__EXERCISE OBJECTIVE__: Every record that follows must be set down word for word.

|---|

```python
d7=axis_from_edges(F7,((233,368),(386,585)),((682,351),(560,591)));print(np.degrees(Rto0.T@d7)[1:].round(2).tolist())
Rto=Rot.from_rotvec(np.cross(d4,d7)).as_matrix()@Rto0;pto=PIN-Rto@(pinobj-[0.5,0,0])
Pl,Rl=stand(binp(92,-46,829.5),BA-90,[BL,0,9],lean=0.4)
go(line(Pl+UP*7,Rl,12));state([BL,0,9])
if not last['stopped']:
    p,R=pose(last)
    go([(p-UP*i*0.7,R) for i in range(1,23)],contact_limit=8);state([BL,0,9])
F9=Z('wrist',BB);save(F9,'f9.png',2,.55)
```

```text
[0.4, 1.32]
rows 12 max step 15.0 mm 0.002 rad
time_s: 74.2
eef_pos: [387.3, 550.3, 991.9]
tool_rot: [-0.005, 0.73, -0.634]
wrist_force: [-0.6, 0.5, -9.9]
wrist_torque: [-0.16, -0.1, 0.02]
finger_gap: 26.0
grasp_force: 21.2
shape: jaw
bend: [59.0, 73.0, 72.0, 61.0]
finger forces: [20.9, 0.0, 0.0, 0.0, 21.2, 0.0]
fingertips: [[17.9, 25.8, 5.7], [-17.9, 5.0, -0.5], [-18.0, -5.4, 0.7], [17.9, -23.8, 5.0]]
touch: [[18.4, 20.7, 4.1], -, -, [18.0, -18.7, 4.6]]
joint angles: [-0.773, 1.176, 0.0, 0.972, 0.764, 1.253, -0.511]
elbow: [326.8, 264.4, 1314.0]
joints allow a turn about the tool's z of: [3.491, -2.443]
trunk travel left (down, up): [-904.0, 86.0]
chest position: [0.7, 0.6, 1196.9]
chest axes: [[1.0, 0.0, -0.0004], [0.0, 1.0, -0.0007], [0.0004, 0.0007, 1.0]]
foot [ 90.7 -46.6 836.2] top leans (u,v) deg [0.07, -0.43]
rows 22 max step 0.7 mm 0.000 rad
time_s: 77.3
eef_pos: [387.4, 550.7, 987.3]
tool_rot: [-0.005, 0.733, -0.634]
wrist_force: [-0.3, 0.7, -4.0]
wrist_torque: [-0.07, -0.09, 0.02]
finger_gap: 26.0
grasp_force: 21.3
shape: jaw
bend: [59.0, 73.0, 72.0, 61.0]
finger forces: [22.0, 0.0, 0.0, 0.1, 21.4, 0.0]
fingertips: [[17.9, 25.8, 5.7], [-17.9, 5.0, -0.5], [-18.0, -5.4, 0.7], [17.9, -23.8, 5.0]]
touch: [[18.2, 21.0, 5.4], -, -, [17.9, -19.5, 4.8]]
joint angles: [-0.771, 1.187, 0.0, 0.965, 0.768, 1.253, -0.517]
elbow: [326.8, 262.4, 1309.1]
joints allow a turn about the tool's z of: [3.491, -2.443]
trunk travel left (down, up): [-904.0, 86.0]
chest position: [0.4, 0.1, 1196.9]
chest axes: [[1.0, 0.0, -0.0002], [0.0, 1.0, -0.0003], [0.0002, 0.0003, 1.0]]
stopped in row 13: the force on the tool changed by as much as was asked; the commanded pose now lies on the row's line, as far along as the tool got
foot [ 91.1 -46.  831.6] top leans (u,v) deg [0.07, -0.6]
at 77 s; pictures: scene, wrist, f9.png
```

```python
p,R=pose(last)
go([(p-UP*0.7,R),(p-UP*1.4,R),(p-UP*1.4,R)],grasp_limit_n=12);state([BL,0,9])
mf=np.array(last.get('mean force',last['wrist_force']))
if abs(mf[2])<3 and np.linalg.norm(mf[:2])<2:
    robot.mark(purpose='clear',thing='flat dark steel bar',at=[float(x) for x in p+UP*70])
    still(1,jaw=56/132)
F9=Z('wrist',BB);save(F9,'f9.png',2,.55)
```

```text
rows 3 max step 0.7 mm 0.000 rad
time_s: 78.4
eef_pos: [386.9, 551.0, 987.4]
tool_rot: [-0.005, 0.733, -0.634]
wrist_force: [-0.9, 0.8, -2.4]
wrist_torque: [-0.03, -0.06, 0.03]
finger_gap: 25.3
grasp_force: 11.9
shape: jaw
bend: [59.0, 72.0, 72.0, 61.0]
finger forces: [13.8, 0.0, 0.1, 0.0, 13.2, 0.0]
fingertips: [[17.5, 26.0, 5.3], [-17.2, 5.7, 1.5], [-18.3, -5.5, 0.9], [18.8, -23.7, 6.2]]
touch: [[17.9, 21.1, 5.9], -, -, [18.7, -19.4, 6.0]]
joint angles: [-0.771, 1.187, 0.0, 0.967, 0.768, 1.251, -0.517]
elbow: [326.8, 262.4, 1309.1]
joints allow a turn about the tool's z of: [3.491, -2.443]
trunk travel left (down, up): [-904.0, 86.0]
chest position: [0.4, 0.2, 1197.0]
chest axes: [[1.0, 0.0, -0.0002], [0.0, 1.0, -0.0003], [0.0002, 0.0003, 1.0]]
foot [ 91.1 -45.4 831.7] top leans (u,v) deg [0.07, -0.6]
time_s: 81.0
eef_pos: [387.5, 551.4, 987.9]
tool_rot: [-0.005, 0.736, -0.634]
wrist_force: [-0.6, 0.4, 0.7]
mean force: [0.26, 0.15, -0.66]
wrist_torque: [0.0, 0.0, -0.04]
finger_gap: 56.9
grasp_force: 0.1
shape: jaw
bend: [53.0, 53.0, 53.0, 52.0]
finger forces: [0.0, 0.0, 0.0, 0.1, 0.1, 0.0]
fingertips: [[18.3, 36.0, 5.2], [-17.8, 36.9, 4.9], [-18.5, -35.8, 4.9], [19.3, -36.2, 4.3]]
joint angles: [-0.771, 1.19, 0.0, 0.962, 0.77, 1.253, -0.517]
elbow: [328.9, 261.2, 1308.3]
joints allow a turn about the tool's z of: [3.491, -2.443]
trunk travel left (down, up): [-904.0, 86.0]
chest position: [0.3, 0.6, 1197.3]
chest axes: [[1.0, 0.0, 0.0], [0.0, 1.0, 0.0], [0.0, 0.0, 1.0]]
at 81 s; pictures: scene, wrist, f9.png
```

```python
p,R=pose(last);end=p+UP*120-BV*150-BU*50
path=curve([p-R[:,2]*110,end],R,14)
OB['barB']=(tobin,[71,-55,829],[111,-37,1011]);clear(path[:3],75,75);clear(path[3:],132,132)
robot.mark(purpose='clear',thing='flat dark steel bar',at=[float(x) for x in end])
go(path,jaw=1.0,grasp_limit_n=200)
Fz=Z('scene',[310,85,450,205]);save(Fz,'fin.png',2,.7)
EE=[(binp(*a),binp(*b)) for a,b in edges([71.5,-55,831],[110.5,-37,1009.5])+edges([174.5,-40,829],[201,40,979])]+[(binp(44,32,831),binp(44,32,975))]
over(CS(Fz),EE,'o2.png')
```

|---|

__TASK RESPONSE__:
```python
d7=axis_from_edges(F7,((233,368),(386,585)),((682,351),(560,591)));print(np.degrees(Rto0.T@d7)[1:].round(2).tolist())
Rto=Rot.from_rotvec(np.cross(d4,d7)).as_matrix()@Rto0;pto=PIN-Rto@(pinobj-[0.5,0,0])
Pl,Rl=stand(binp(92,-46,829.5),BA-90,[BL,0,9],lean=0.4)
go(line(Pl+UP*7,Rl,12));state([BL,0,9])
if not last['stopped']:
    p,R=pose(last)
    go([(p-UP*i*0.7,R) for i in range(1,23)],contact_limit=8);state([BL,0,9])
F9=Z('wrist',BB);save(F9,'f9.png',2,.55)
```

```text
[0.4, 1.32]
rows 12 max step 15.0 mm 0.002 rad
time_s: 74.2
eef_pos: [387.3, 550.3, 991.9]
tool_rot: [-0.005, 0.73, -0.634]
wrist_force: [-0.6, 0.5, -9.9]
wrist_torque: [-0.16, -0.1, 0.02]
finger_gap: 26.0
grasp_force: 21.2
shape: jaw
bend: [59.0, 73.0, 72.0, 61.0]
finger forces: [20.9, 0.0, 0.0, 0.0, 21.2, 0.0]
fingertips: [[17.9, 25.8, 5.7], [-17.9, 5.0, -0.5], [-18.0, -5.4, 0.7], [17.9, -23.8, 5.0]]
touch: [[18.4, 20.7, 4.1], -, -, [18.0, -18.7, 4.6]]
joint angles: [-0.773, 1.176, 0.0, 0.972, 0.764, 1.253, -0.511]
elbow: [326.8, 264.4, 1314.0]
joints allow a turn about the tool's z of: [3.491, -2.443]
trunk travel left (down, up): [-904.0, 86.0]
chest position: [0.7, 0.6, 1196.9]
chest axes: [[1.0, 0.0, -0.0004], [0.0, 1.0, -0.0007], [0.0004, 0.0007, 1.0]]
foot [ 90.7 -46.6 836.2] top leans (u,v) deg [0.07, -0.43]
rows 22 max step 0.7 mm 0.000 rad
time_s: 77.3
eef_pos: [387.4, 550.7, 987.3]
tool_rot: [-0.005, 0.733, -0.634]
wrist_force: [-0.3, 0.7, -4.0]
wrist_torque: [-0.07, -0.09, 0.02]
finger_gap: 26.0
grasp_force: 21.3
shape: jaw
bend: [59.0, 73.0, 72.0, 61.0]
finger forces: [22.0, 0.0, 0.0, 0.1, 21.4, 0.0]
fingertips: [[17.9, 25.8, 5.7], [-17.9, 5.0, -0.5], [-18.0, -5.4, 0.7], [17.9, -23.8, 5.0]]
touch: [[18.2, 21.0, 5.4], -, -, [17.9, -19.5, 4.8]]
joint angles: [-0.771, 1.187, 0.0, 0.965, 0.768, 1.253, -0.517]
elbow: [326.8, 262.4, 1309.1]
joints allow a turn about the tool's z of: [3.491, -2.443]
trunk travel left (down, up): [-904.0, 86.0]
chest position: [0.4, 0.1, 1196.9]
chest axes: [[1.0, 0.0, -0.0002], [0.0, 1.0, -0.0003], [0.0002, 0.0003, 1.0]]
stopped in row 13: the force on the tool changed by as much as was asked; the commanded pose now lies on the row's line, as far along as the tool got
foot [ 91.1 -46.  831.6] top leans (u,v) deg [0.07, -0.6]
at 77 s; pictures: scene, wrist, f9.png
```

```python
p,R=pose(last)
go([(p-UP*0.7,R),(p-UP*1.4,R),(p-UP*1.4,R)],grasp_limit_n=12);state([BL,0,9])
mf=np.array(last.get('mean force',last['wrist_force']))
if abs(mf[2])<3 and np.linalg.norm(mf[:2])<2:
    robot.mark(purpose='clear',thing='flat dark steel bar',at=[float(x) for x in p+UP*70])
    still(1,jaw=56/132)
F9=Z('wrist',BB);save(F9,'f9.png',2,.55)
```

```text
rows 3 max step 0.7 mm 0.000 rad
time_s: 78.4
eef_pos: [386.9, 551.0, 987.4]
tool_rot: [-0.005, 0.733, -0.634]
wrist_force: [-0.9, 0.8, -2.4]
wrist_torque: [-0.03, -0.06, 0.03]
finger_gap: 25.3
grasp_force: 11.9
shape: jaw
bend: [59.0, 72.0, 72.0, 61.0]
finger forces: [13.8, 0.0, 0.1, 0.0, 13.2, 0.0]
fingertips: [[17.5, 26.0, 5.3], [-17.2, 5.7, 1.5], [-18.3, -5.5, 0.9], [18.8, -23.7, 6.2]]
touch: [[17.9, 21.1, 5.9], -, -, [18.7, -19.4, 6.0]]
joint angles: [-0.771, 1.187, 0.0, 0.967, 0.768, 1.251, -0.517]
elbow: [326.8, 262.4, 1309.1]
joints allow a turn about the tool's z of: [3.491, -2.443]
trunk travel left (down, up): [-904.0, 86.0]
chest position: [0.4, 0.2, 1197.0]
chest axes: [[1.0, 0.0, -0.0002], [0.0, 1.0, -0.0003], [0.0002, 0.0003, 1.0]]
foot [ 91.1 -45.4 831.7] top leans (u,v) deg [0.07, -0.6]
time_s: 81.0
eef_pos: [387.5, 551.4, 987.9]
tool_rot: [-0.005, 0.736, -0.634]
wrist_force: [-0.6, 0.4, 0.7]
mean force: [0.26, 0.15, -0.66]
wrist_torque: [0.0, 0.0, -0.04]
finger_gap: 56.9
grasp_force: 0.1
shape: jaw
bend: [53.0, 53.0, 53.0, 52.0]
finger forces: [0.0, 0.0, 0.0, 0.1, 0.1, 0.0]
fingertips: [[18.3, 36.0, 5.2], [-17.8, 36.9, 4.9], [-18.5, -35.8, 4.9], [19.3, -36.2, 4.3]]
joint angles: [-0.771, 1.19, 0.0, 0.962, 0.77, 1.253, -0.517]
elbow: [328.9, 261.2, 1308.3]
joints allow a turn about the tool's z of: [3.491, -2.443]
trunk travel left (down, up): [-904.0, 86.0]
chest position: [0.3, 0.6, 1197.3]
chest axes: [[1.0, 0.0, 0.0], [0.0, 1.0, 0.0], [0.0, 0.0, 1.0]]
at 81 s; pictures: scene, wrist, f9.png
```

```python
p,R=pose(last);end=p+UP*120-BV*150-BU*50
path=curve([p-R[:,2]*110,end],R,14)
OB['barB']=(tobin,[71,-55,829],[111,-37,1011]);clear(path[:3],75,75);clear(path[3:],132,132)
robot.mark(purpose='clear',thing='flat dark steel bar',at=[float(x) for x in end])
go(path,jaw=1.0,grasp_limit_n=200)
Fz=Z('scene',[310,85,450,205]);save(Fz,'fin.png',2,.7)
EE=[(binp(*a),binp(*b)) for a,b in edges([71.5,-55,831],[110.5,-37,1009.5])+edges([174.5,-40,829],[201,40,979])]+[(binp(44,32,831),binp(44,32,975))]
over(CS(Fz),EE,'o2.png')
```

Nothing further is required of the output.